GCC Banks See Robust Loan Growth In Q2 2025


(MENAFN- The Arabian Post)

Loan growth among the largest banks in the Gulf Cooperation Council region surged in the second quarter of 2025, driven by a combination of lowered interest rates and an optimistic economic outlook. Saudi Arabia's Al Rajhi Banking & Investment Corp. posted the most significant growth, outpacing its competitors with a 19.31 per cent year-on-year rise, compared to 7.37 per cent in the previous year. This marked acceleration highlights the robust demand for credit in the region, bolstered by the economic recovery and less stringent borrowing costs.

Saudi National Bank followed suit with an increase in loan growth to 12.21 per cent, up from 10.25 per cent last year, reaffirming the strengthening of financial conditions in the kingdom. Both banks' performances were buoyed by a dip in regional interest rates, which had provided a conducive environment for borrowing, coupled with a positive shift in investor sentiment towards the broader GCC economy.

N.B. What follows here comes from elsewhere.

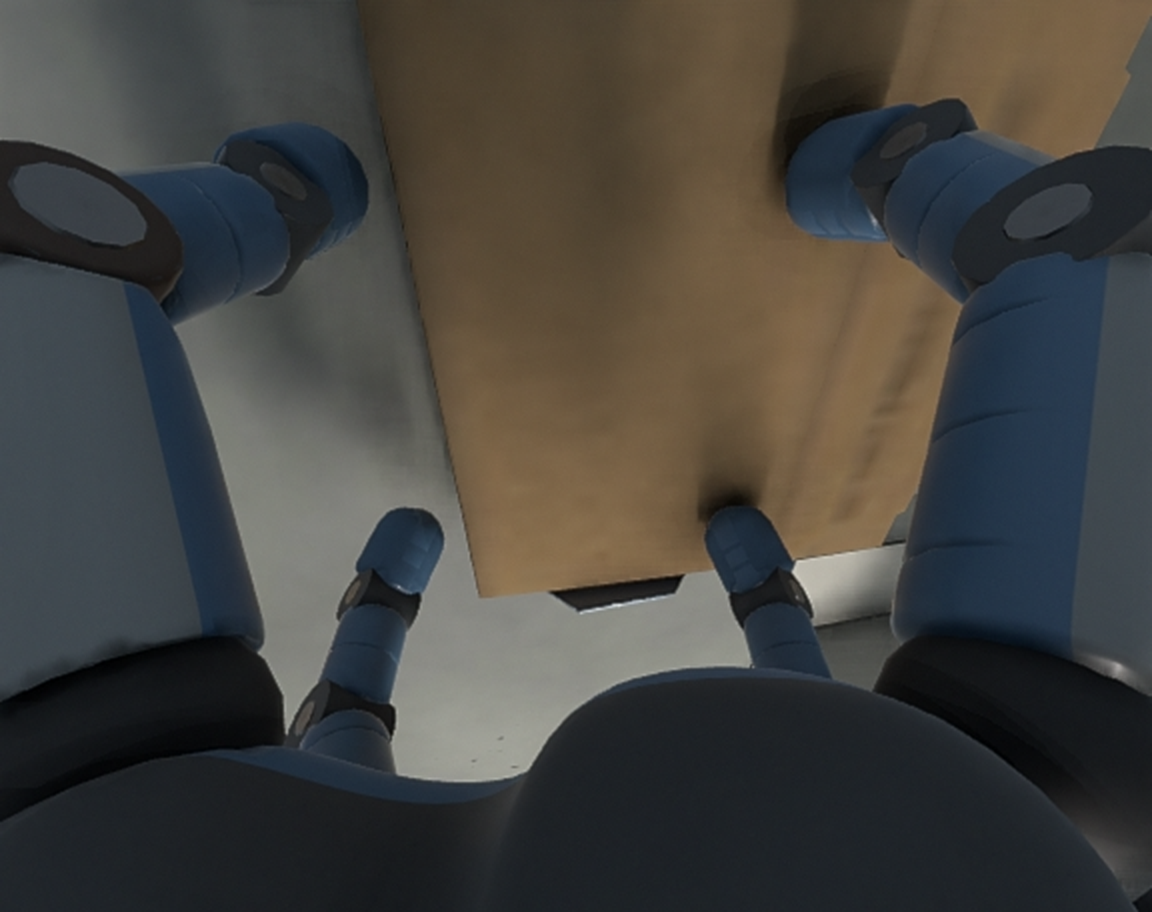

In the UAE, the largest lender, First Abu Dhabi Bank, mirrored this upward trend, registering a 10.71 per cent growth in loans, a notable improvement from 6.34 per cent in the same quarter of the previous year. FAB's performance has surpassed initial projections, prompting the bank to revise its full-year growth forecast to the low double digits from an earlier single-digit outlook. This optimistic adjustment signals the bank's confidence in sustaining growth momentum throughout the year.

Emirates NBD, another major player in the UAE banking sector, reported a similar expansion with a 14.28 per cent increase in loans for Q2 2025. Following this, the bank adjusted its annual loan growth expectations to the low double digits, indicating that higher-than-anticipated demand for credit is set to continue through the latter half of the year.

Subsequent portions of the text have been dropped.